Der eine sagt, er sei ein Professor und gegen seinen Willen hier, seit vielen Jahren schon, und bittet darum, das Missverständnis aufzuklären. Der andere jammert nur vor sich hin. Ein Mann namens Sia sitzt auf einem Bett und erzählt von den Toten, die er im Krieg gesehen hat und den Drogen, die er danach nahm. Hier sei nun alles gut. Es sitzt auf seinem Bett in einem riesigen Saal des Kissy Mental Hospital in Freetown, der Hauptstadt von Sierra Leone in Westafrika.

Es riecht so, als sollte jemand mal das Fenster öffnen, obwohl alle schon offen sind. Manche Betten haben einen Bezug über der Matratze, manche nur noch zerschlissene Teile von ihm. Manche Männer sind an das Eisengestell des Bettes gekettet, manche können frei herumlaufen. Alle haben glasige Augen, aus denen sie einen anschauen, wie aus einer Welt, die sehr weit entfernt ist. Alle nehmen Tabletten. "Das stabilisiert sie, das ist der Anfang der Therapie", sagt Dr. Edward Nahim.

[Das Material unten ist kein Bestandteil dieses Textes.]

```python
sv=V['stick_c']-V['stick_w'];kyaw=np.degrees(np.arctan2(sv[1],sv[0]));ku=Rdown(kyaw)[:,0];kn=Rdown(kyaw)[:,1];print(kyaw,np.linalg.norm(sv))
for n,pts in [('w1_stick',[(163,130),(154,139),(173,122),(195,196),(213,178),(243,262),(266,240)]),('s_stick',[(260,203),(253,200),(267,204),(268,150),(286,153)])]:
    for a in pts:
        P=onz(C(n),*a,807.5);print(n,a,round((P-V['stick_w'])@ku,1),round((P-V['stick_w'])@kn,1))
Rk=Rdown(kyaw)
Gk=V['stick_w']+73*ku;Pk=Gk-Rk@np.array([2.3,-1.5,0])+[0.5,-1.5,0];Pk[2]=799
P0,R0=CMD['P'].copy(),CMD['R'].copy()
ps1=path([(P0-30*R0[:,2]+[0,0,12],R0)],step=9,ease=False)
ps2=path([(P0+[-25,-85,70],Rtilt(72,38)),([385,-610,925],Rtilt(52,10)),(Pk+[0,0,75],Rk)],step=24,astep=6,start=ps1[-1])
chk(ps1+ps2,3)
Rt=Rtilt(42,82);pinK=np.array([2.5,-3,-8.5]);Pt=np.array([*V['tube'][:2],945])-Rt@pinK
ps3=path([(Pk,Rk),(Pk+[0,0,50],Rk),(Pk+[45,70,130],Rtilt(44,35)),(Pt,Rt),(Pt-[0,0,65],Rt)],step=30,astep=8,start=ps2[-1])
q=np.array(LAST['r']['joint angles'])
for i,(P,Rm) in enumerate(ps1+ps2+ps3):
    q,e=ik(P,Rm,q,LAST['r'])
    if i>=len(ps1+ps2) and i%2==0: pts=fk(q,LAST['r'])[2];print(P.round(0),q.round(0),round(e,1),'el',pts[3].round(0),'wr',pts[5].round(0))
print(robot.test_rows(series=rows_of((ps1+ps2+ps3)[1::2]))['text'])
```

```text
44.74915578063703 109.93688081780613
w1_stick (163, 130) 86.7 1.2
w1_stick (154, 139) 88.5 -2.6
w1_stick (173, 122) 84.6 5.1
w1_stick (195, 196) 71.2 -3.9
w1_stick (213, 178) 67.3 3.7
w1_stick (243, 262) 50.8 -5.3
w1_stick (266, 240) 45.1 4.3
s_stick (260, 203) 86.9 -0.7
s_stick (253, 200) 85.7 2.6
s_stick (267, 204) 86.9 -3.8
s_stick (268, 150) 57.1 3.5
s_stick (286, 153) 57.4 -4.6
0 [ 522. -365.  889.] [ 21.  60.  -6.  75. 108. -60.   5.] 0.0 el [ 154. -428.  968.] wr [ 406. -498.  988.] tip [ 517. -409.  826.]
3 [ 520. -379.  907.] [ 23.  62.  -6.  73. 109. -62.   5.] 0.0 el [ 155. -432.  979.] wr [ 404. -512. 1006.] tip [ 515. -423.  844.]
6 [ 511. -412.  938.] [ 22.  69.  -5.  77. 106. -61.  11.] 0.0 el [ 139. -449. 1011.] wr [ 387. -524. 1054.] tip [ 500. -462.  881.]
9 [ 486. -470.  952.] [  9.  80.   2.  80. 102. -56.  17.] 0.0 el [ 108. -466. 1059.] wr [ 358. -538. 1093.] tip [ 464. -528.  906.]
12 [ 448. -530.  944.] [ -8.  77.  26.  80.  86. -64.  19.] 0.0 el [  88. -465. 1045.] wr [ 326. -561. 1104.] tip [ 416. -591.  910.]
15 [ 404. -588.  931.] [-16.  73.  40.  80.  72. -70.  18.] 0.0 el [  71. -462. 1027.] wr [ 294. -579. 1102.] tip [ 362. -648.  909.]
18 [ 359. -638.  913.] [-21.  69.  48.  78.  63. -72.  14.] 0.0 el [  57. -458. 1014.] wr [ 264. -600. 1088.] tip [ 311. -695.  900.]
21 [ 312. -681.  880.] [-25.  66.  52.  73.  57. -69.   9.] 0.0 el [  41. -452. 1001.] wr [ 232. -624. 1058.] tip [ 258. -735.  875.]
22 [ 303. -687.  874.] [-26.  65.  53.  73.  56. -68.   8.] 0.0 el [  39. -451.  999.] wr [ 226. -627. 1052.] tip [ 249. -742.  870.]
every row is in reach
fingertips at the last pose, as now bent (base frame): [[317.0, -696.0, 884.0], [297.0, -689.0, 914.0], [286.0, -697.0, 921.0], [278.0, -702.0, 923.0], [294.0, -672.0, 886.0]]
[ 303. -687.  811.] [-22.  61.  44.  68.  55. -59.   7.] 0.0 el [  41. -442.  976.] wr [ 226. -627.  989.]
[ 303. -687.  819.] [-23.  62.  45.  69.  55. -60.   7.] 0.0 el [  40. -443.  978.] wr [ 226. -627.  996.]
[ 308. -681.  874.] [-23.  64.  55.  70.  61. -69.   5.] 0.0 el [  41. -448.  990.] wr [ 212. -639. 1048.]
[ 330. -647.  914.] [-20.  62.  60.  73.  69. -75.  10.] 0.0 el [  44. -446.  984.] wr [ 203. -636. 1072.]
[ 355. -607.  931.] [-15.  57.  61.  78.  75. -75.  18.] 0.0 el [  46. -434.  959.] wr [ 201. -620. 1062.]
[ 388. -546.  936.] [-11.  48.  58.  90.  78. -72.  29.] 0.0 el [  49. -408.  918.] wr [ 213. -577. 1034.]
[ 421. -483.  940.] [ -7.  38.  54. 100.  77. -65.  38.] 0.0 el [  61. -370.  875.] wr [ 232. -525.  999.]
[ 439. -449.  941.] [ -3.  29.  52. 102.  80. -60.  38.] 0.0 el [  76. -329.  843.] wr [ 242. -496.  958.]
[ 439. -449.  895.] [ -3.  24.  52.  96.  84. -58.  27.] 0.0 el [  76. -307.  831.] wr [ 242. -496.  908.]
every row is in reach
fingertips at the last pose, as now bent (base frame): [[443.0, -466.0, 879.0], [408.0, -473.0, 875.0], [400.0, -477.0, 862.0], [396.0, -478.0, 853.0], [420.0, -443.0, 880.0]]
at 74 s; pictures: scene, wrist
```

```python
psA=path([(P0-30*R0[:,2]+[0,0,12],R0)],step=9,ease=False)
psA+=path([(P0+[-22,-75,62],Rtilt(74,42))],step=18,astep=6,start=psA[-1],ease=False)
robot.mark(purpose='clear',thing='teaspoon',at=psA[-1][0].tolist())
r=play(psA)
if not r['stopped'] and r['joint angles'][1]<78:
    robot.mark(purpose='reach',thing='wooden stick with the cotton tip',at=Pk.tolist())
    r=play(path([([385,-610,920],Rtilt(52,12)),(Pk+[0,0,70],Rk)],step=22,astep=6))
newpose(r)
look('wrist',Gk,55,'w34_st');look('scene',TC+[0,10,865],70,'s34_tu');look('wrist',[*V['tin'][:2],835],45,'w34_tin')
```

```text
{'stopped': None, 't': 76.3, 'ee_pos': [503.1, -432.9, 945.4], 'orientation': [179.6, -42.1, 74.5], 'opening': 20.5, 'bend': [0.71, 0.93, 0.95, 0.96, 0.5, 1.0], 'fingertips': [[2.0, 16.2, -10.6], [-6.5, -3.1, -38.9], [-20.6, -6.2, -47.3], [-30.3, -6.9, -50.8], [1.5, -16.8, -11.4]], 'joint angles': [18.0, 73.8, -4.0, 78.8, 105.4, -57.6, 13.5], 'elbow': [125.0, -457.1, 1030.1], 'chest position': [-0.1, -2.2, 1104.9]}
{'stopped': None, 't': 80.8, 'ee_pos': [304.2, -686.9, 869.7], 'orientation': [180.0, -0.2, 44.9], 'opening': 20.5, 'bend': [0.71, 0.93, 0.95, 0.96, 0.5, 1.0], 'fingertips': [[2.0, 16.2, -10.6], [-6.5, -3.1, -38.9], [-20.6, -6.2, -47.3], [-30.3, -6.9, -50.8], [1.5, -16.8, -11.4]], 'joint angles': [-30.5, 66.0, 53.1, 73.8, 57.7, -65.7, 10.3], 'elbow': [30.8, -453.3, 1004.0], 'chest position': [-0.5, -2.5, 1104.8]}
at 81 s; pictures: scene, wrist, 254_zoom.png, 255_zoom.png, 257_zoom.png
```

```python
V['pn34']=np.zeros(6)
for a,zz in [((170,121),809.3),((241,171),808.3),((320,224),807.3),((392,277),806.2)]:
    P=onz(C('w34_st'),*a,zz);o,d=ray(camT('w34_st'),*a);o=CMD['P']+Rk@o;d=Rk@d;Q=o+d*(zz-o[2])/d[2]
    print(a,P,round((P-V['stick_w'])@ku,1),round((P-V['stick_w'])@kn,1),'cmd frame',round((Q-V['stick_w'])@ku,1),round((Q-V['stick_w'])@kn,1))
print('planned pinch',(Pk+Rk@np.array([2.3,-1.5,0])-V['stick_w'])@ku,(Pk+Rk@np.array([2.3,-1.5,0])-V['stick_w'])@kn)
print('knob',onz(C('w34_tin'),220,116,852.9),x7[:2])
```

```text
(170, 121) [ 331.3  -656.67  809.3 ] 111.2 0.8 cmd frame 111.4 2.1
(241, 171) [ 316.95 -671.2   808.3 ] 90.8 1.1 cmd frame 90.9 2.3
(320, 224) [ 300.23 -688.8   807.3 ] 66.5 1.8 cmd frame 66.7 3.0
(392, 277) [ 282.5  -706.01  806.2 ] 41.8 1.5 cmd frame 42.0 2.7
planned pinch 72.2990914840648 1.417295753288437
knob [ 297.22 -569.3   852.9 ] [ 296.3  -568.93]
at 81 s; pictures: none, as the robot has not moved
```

Das Kissy Mental Hospital wurde 1820 von den Briten gegründet, als das erste Psychiatrische Krankenhaus in Sub-Sahara-Afrika, das es auch ziemlich lange geblieben ist. Und fast vier Jahrzehnte lang war Edward Nahim dort der einzige Arzt, der einzige Psychiater des ganzen Landes. Eines Landes, das so dringend Psychiater braucht, wie kaum ein anderes auf der Welt. Sieben Millionen Menschen leben in Sierra Leone, etwa eine Million von ihnen benötigt dringend eine Behandlung, leidet unter verschiedenen psychischen Erkrankungen wie Depression oder Schizophrenie, schätzt Nahim. Erst war es der Bürgerkrieg, der elf Jahre dauerte, Zehntausenden das Leben kostete und das ganze Land traumatisierte. "Jeder hat jemanden verloren oder jemanden sterben sehen. Viele Menschen haben eine posttraumatische Störung", sagt Nahim.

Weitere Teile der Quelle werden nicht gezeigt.